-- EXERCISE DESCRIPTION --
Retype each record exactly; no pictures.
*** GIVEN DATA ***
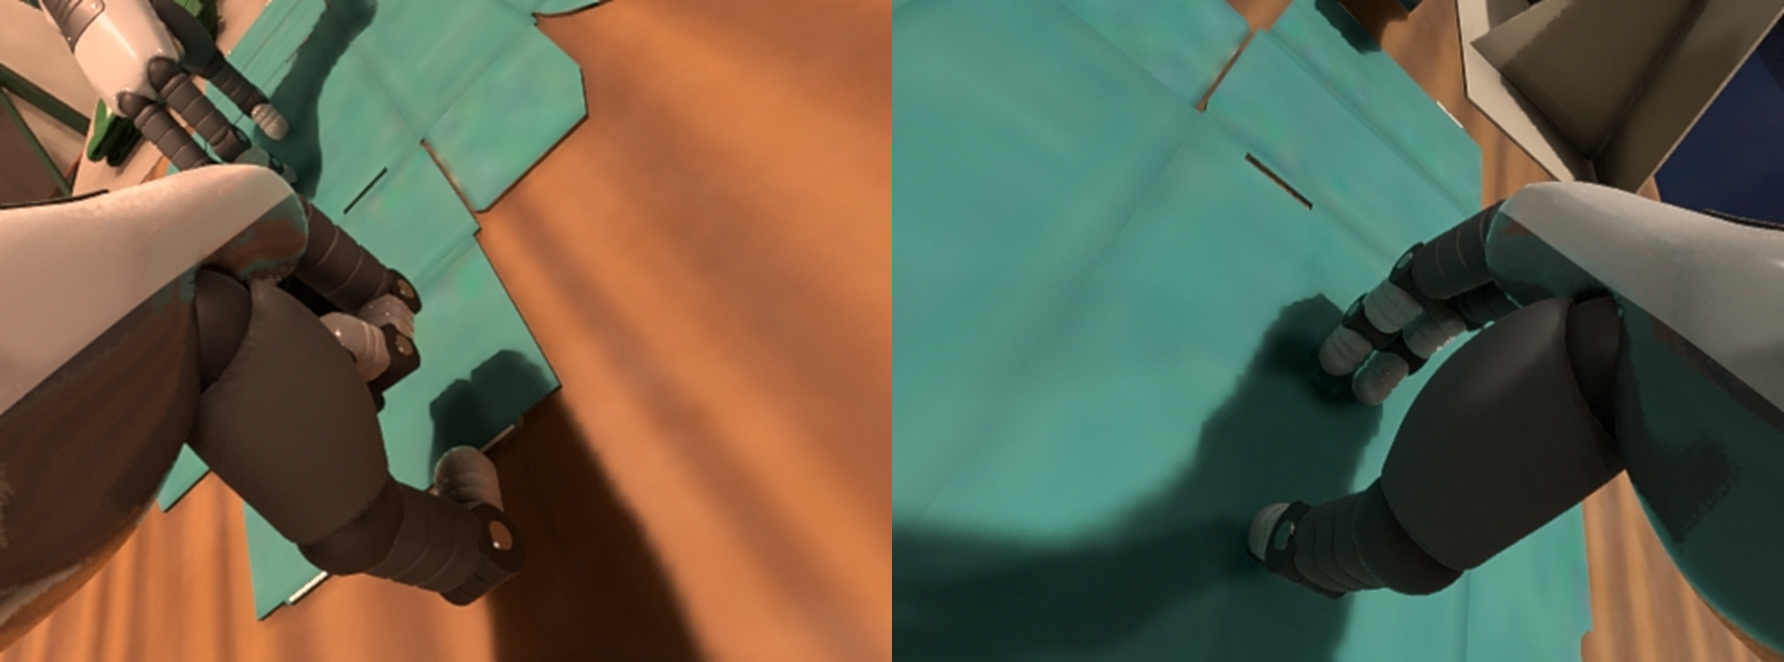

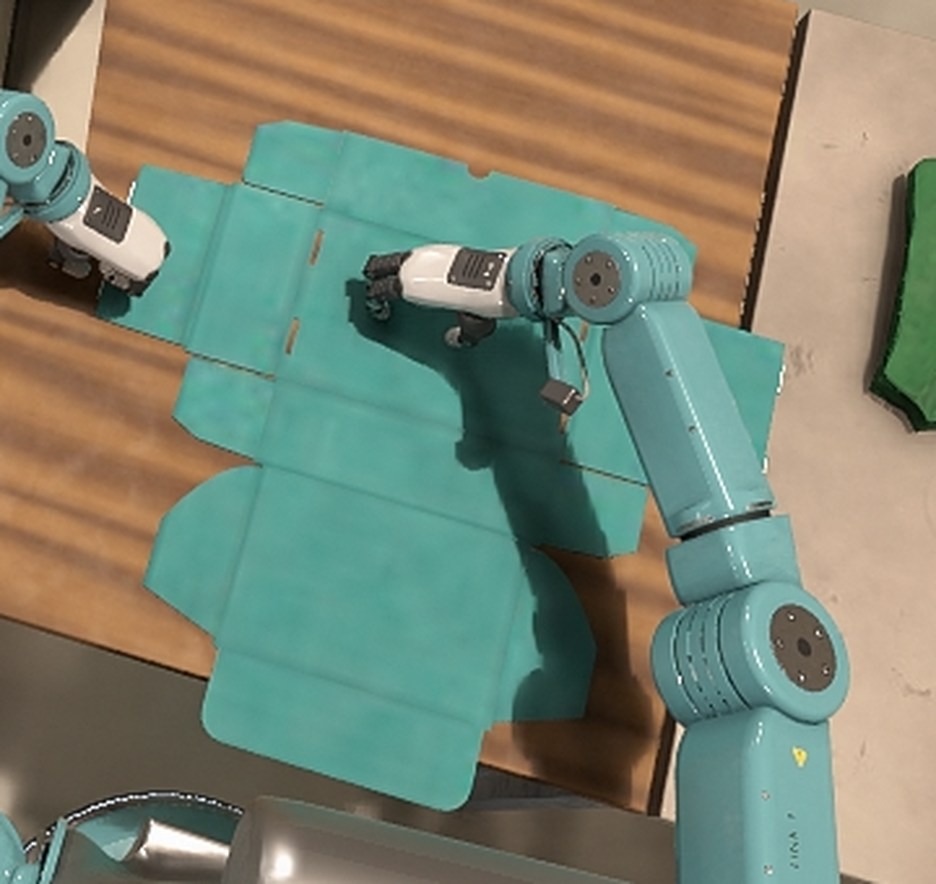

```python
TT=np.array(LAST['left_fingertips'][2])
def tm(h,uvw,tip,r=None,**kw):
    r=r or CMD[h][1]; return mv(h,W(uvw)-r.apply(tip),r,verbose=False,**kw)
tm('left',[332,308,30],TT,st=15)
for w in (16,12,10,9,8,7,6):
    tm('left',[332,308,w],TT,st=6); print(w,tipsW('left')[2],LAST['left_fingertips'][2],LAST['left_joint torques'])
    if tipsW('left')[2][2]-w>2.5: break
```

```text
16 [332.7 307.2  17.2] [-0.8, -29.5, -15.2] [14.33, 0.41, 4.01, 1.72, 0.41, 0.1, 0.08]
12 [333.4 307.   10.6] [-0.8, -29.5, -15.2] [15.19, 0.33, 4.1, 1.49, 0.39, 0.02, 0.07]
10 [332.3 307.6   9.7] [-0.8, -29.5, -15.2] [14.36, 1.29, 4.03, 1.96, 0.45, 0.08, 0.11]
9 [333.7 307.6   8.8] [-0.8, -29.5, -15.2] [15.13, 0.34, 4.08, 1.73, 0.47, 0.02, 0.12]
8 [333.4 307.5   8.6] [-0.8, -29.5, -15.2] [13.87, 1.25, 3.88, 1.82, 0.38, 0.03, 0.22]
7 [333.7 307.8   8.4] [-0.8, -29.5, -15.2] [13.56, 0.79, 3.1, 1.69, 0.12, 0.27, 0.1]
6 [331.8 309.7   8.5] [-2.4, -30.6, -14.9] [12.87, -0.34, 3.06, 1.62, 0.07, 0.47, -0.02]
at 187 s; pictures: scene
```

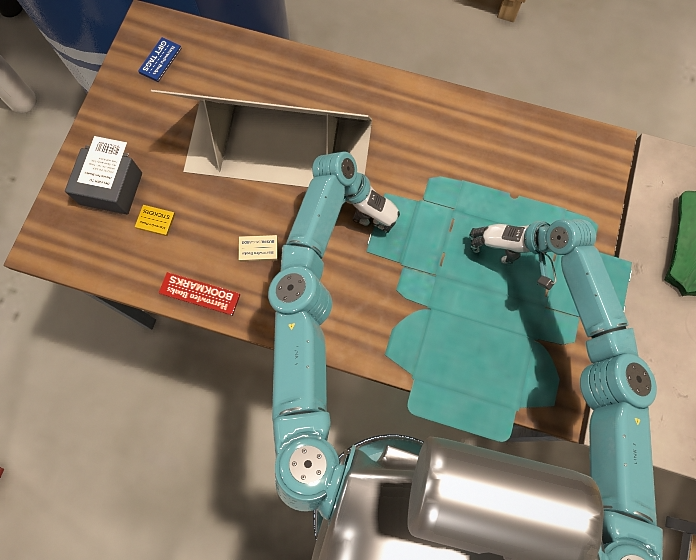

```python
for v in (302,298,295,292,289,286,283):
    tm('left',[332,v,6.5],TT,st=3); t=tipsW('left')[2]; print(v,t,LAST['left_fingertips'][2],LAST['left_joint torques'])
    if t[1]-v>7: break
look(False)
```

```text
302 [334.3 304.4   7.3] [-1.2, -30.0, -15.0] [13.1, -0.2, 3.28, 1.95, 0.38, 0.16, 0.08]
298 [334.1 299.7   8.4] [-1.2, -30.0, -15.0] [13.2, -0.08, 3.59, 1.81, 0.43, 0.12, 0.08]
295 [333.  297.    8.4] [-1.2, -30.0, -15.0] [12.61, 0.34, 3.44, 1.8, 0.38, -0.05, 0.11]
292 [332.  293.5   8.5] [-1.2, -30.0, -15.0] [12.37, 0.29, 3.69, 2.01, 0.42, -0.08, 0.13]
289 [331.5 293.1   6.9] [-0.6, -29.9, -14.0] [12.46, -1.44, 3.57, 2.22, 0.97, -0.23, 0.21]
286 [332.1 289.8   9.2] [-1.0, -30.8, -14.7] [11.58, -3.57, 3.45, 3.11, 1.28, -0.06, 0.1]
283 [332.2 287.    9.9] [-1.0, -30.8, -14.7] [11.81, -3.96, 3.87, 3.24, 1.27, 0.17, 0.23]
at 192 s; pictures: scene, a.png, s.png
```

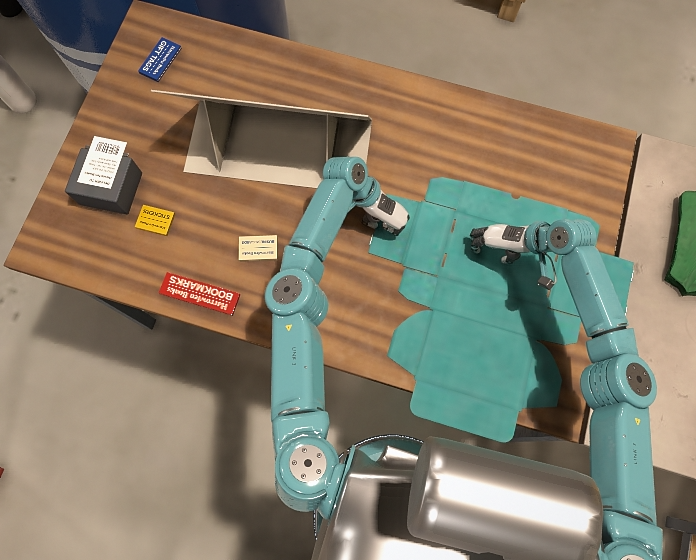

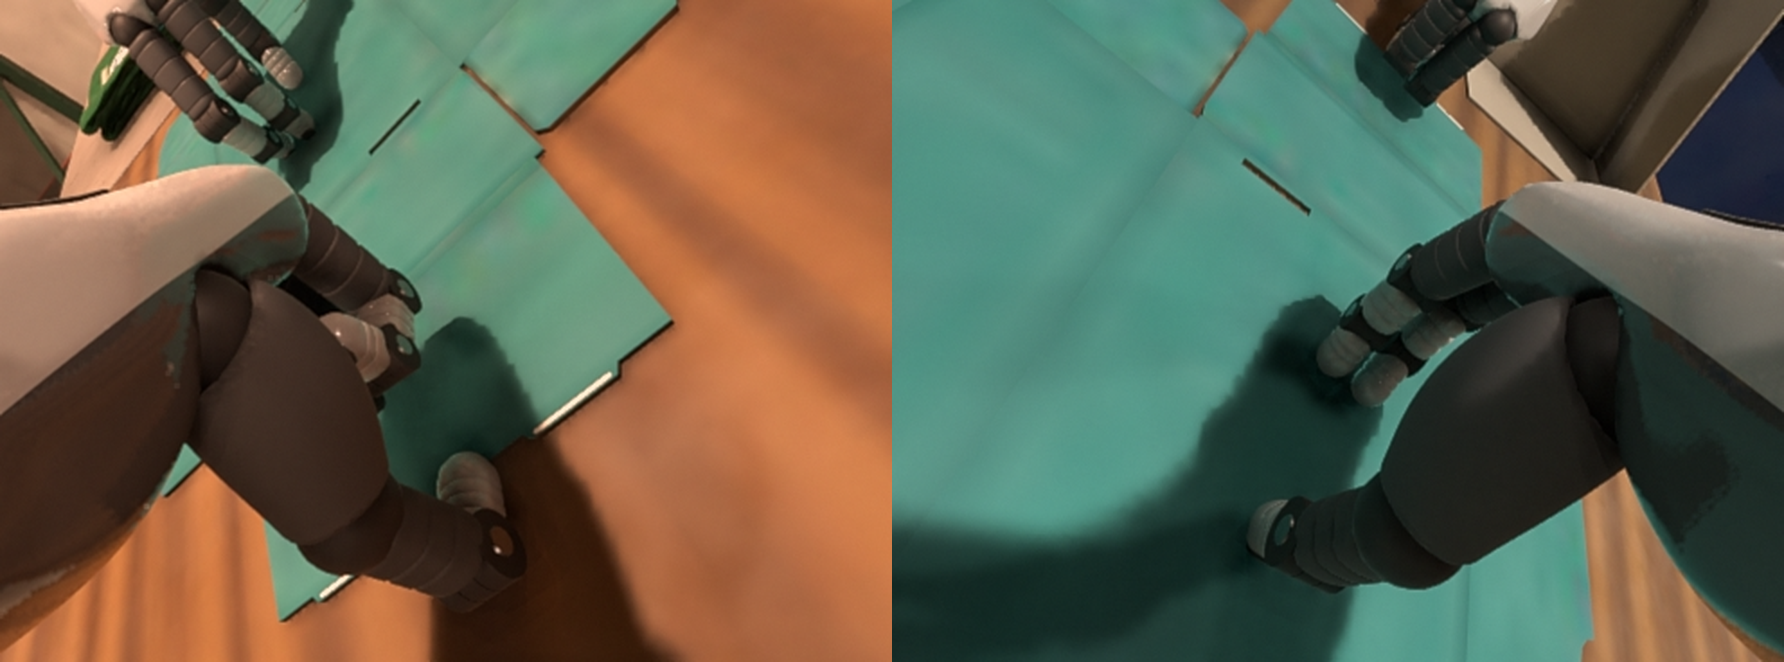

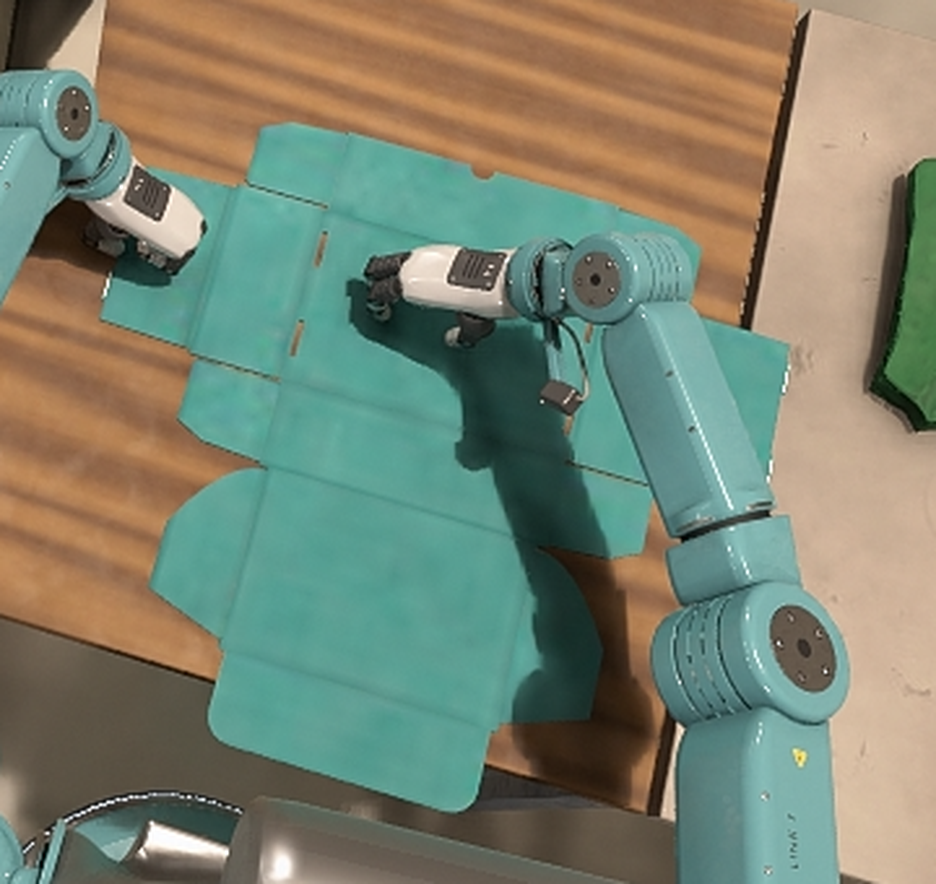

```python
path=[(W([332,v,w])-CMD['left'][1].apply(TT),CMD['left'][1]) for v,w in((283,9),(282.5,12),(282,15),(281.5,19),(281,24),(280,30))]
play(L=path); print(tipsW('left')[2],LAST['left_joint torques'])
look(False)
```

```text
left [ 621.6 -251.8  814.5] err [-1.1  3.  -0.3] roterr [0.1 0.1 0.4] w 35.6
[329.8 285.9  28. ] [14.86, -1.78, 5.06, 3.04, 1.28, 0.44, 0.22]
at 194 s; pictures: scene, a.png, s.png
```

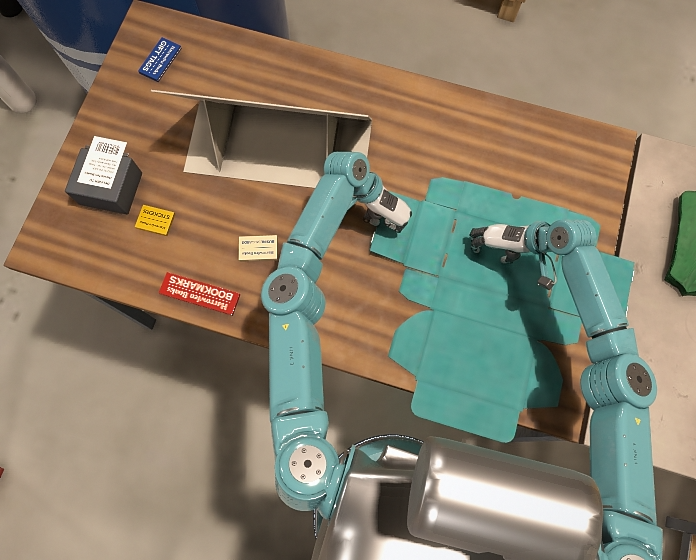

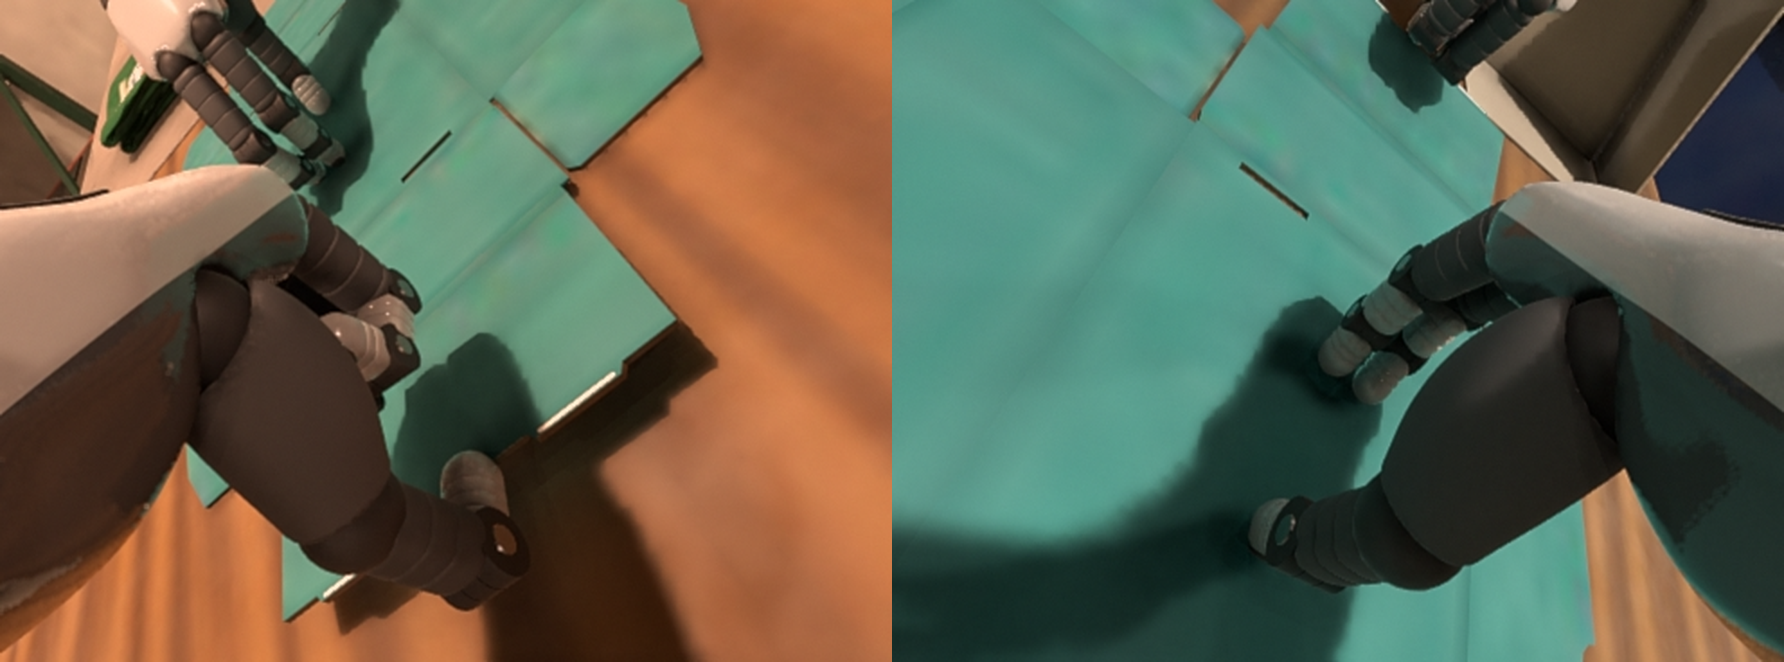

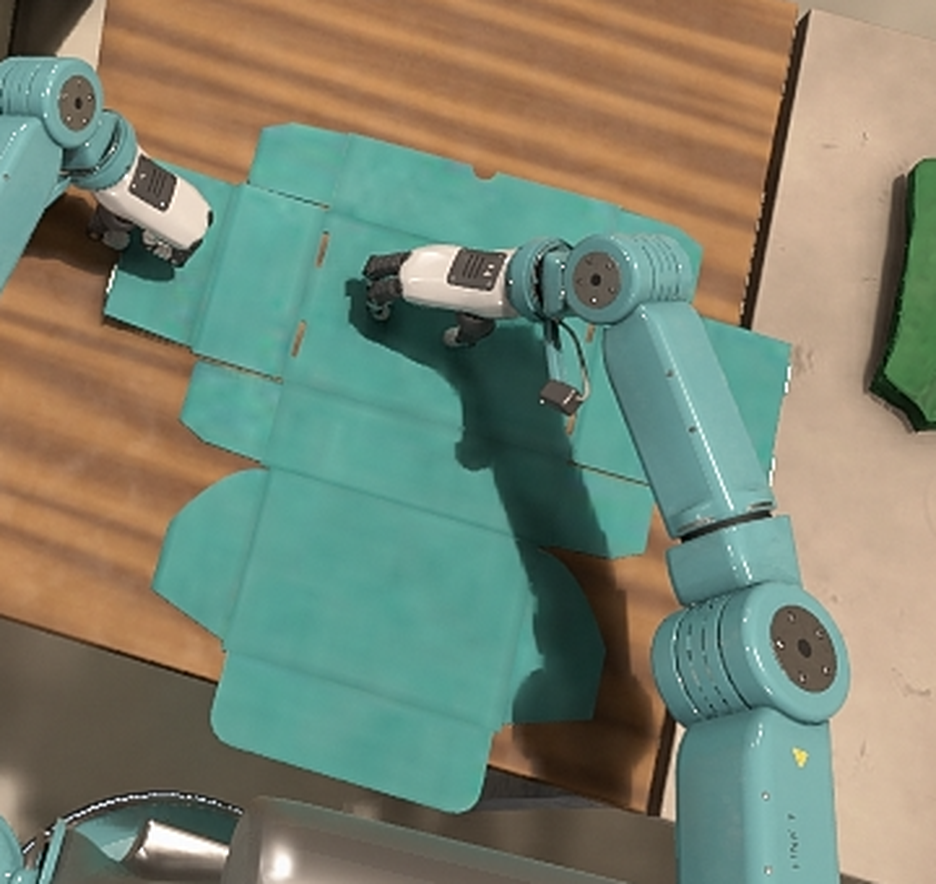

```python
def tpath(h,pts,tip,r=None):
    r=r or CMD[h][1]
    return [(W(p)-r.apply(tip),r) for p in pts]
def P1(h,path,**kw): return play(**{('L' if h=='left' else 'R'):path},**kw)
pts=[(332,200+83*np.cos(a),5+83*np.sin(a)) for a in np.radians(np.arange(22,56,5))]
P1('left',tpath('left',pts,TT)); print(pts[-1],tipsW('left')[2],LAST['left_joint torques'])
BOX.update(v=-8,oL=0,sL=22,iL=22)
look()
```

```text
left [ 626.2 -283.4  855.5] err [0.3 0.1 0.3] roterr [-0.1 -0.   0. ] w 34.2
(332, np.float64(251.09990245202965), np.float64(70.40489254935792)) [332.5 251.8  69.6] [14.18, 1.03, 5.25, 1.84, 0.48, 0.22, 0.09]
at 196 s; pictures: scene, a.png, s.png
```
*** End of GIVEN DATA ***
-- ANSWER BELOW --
```python
TT=np.array(LAST['left_fingertips'][2])
def tm(h,uvw,tip,r=None,**kw):
    r=r or CMD[h][1]; return mv(h,W(uvw)-r.apply(tip),r,verbose=False,**kw)
tm('left',[332,308,30],TT,st=15)
for w in (16,12,10,9,8,7,6):
    tm('left',[332,308,w],TT,st=6); print(w,tipsW('left')[2],LAST['left_fingertips'][2],LAST['left_joint torques'])
    if tipsW('left')[2][2]-w>2.5: break
```

```text
16 [332.7 307.2  17.2] [-0.8, -29.5, -15.2] [14.33, 0.41, 4.01, 1.72, 0.41, 0.1, 0.08]
12 [333.4 307.   10.6] [-0.8, -29.5, -15.2] [15.19, 0.33, 4.1, 1.49, 0.39, 0.02, 0.07]
10 [332.3 307.6   9.7] [-0.8, -29.5, -15.2] [14.36, 1.29, 4.03, 1.96, 0.45, 0.08, 0.11]
9 [333.7 307.6   8.8] [-0.8, -29.5, -15.2] [15.13, 0.34, 4.08, 1.73, 0.47, 0.02, 0.12]
8 [333.4 307.5   8.6] [-0.8, -29.5, -15.2] [13.87, 1.25, 3.88, 1.82, 0.38, 0.03, 0.22]
7 [333.7 307.8   8.4] [-0.8, -29.5, -15.2] [13.56, 0.79, 3.1, 1.69, 0.12, 0.27, 0.1]
6 [331.8 309.7   8.5] [-2.4, -30.6, -14.9] [12.87, -0.34, 3.06, 1.62, 0.07, 0.47, -0.02]
at 187 s; pictures: scene
```


```python
for v in (302,298,295,292,289,286,283):
    tm('left',[332,v,6.5],TT,st=3); t=tipsW('left')[2]; print(v,t,LAST['left_fingertips'][2],LAST['left_joint torques'])
    if t[1]-v>7: break
look(False)
```

```text
302 [334.3 304.4   7.3] [-1.2, -30.0, -15.0] [13.1, -0.2, 3.28, 1.95, 0.38, 0.16, 0.08]
298 [334.1 299.7   8.4] [-1.2, -30.0, -15.0] [13.2, -0.08, 3.59, 1.81, 0.43, 0.12, 0.08]
295 [333.  297.    8.4] [-1.2, -30.0, -15.0] [12.61, 0.34, 3.44, 1.8, 0.38, -0.05, 0.11]
292 [332.  293.5   8.5] [-1.2, -30.0, -15.0] [12.37, 0.29, 3.69, 2.01, 0.42, -0.08, 0.13]
289 [331.5 293.1   6.9] [-0.6, -29.9, -14.0] [12.46, -1.44, 3.57, 2.22, 0.97, -0.23, 0.21]
286 [332.1 289.8   9.2] [-1.0, -30.8, -14.7] [11.58, -3.57, 3.45, 3.11, 1.28, -0.06, 0.1]
283 [332.2 287.    9.9] [-1.0, -30.8, -14.7] [11.81, -3.96, 3.87, 3.24, 1.27, 0.17, 0.23]
at 192 s; pictures: scene, a.png, s.png
```




```python
path=[(W([332,v,w])-CMD['left'][1].apply(TT),CMD['left'][1]) for v,w in((283,9),(282.5,12),(282,15),(281.5,19),(281,24),(280,30))]
play(L=path); print(tipsW('left')[2],LAST['left_joint torques'])
look(False)
```

```text
left [ 621.6 -251.8  814.5] err [-1.1  3.  -0.3] roterr [0.1 0.1 0.4] w 35.6
[329.8 285.9  28. ] [14.86, -1.78, 5.06, 3.04, 1.28, 0.44, 0.22]
at 194 s; pictures: scene, a.png, s.png
```




```python
def tpath(h,pts,tip,r=None):
    r=r or CMD[h][1]
    return [(W(p)-r.apply(tip),r) for p in pts]
def P1(h,path,**kw): return play(**{('L' if h=='left' else 'R'):path},**kw)
pts=[(332,200+83*np.cos(a),5+83*np.sin(a)) for a in np.radians(np.arange(22,56,5))]
P1('left',tpath('left',pts,TT)); print(pts[-1],tipsW('left')[2],LAST['left_joint torques'])
BOX.update(v=-8,oL=0,sL=22,iL=22)
look()
```

```text
left [ 626.2 -283.4  855.5] err [0.3 0.1 0.3] roterr [-0.1 -0.   0. ] w 34.2
(332, np.float64(251.09990245202965), np.float64(70.40489254935792)) [332.5 251.8  69.6] [14.18, 1.03, 5.25, 1.84, 0.48, 0.22, 0.09]
at 196 s; pictures: scene, a.png, s.png
```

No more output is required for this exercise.